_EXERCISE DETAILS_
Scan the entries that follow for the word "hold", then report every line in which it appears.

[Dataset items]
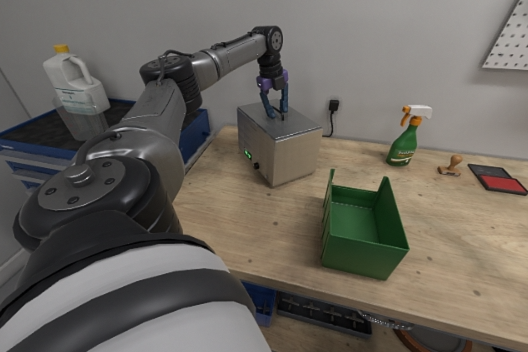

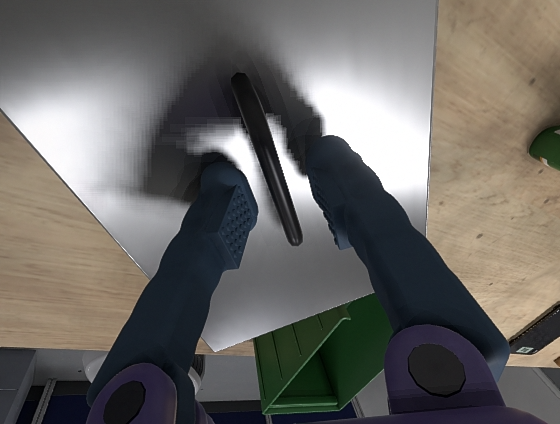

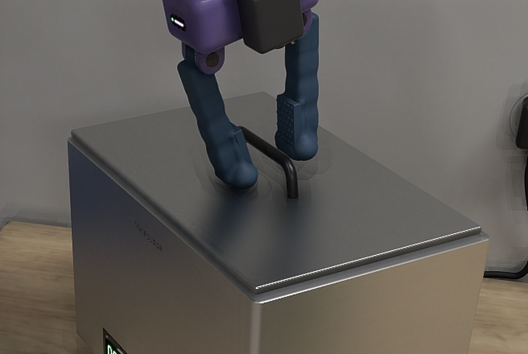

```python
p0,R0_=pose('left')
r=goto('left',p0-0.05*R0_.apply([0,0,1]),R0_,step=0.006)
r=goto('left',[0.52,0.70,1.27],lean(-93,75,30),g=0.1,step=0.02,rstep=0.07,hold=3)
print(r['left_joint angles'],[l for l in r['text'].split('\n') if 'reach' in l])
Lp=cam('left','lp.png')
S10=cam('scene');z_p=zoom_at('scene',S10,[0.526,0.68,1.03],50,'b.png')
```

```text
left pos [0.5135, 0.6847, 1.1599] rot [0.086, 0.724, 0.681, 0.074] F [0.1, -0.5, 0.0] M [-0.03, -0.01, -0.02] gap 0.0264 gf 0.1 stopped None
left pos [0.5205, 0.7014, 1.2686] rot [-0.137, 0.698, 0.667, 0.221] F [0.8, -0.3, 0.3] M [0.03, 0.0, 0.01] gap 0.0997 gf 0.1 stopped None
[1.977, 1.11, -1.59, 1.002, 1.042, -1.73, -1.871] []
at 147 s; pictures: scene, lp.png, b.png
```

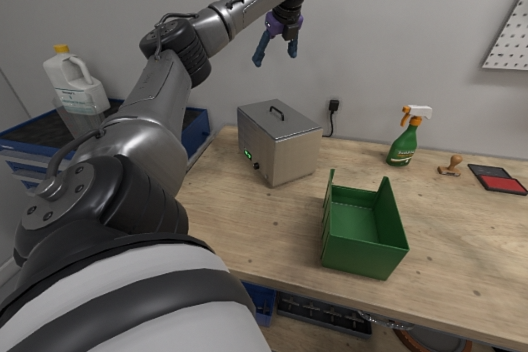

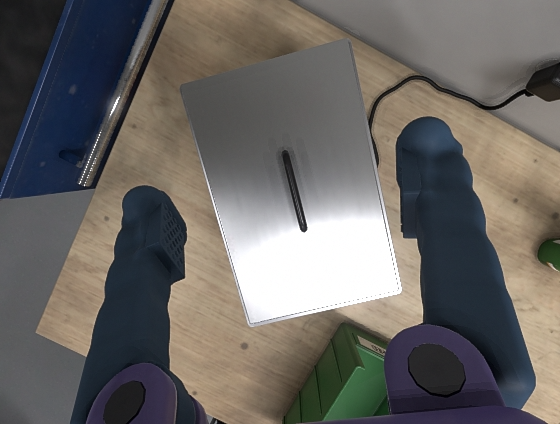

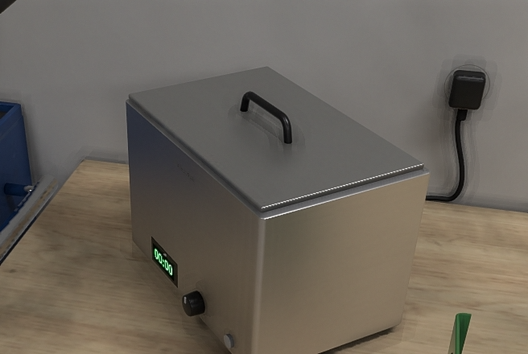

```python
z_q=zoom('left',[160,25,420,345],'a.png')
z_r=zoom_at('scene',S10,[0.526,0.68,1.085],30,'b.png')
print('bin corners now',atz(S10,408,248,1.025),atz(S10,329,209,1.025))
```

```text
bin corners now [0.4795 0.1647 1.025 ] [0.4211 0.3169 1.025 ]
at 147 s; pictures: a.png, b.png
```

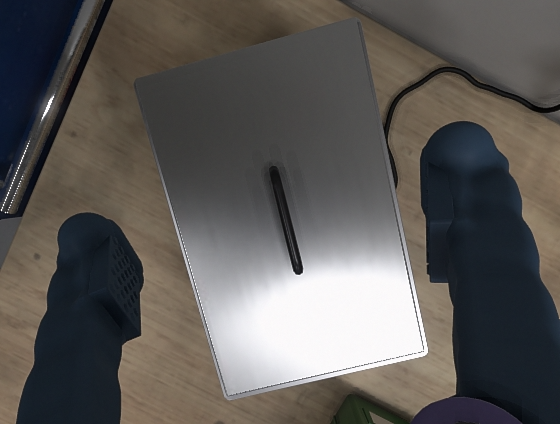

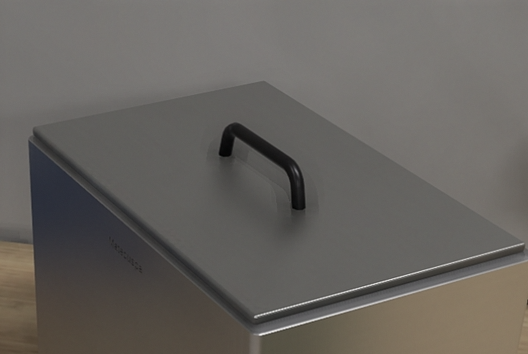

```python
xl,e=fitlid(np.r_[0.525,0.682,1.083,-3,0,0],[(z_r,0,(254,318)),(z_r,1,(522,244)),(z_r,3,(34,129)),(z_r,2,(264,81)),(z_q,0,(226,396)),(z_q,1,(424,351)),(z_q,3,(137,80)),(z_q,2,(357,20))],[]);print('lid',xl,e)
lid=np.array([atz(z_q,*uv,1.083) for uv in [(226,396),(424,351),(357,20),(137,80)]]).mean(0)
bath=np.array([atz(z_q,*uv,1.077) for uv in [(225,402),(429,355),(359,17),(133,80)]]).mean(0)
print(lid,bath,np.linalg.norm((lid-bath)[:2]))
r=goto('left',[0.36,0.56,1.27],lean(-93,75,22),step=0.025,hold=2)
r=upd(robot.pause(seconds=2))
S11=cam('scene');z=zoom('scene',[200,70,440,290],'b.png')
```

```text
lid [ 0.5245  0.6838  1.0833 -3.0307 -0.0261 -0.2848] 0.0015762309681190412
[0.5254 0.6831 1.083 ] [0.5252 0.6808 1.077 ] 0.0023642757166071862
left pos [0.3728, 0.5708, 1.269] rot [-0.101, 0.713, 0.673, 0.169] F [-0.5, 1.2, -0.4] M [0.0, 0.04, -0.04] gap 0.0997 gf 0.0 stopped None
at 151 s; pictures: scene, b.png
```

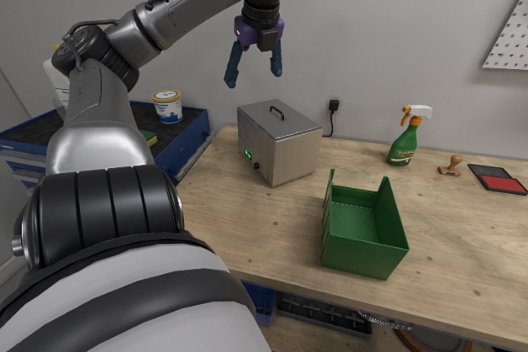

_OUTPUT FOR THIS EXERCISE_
r=goto('left',[0.52,0.70,1.27],lean(-93,75,30),g=0.1,step=0.02,rstep=0.07,hold=3)
r=goto('left',[0.36,0.56,1.27],lean(-93,75,22),step=0.025,hold=2)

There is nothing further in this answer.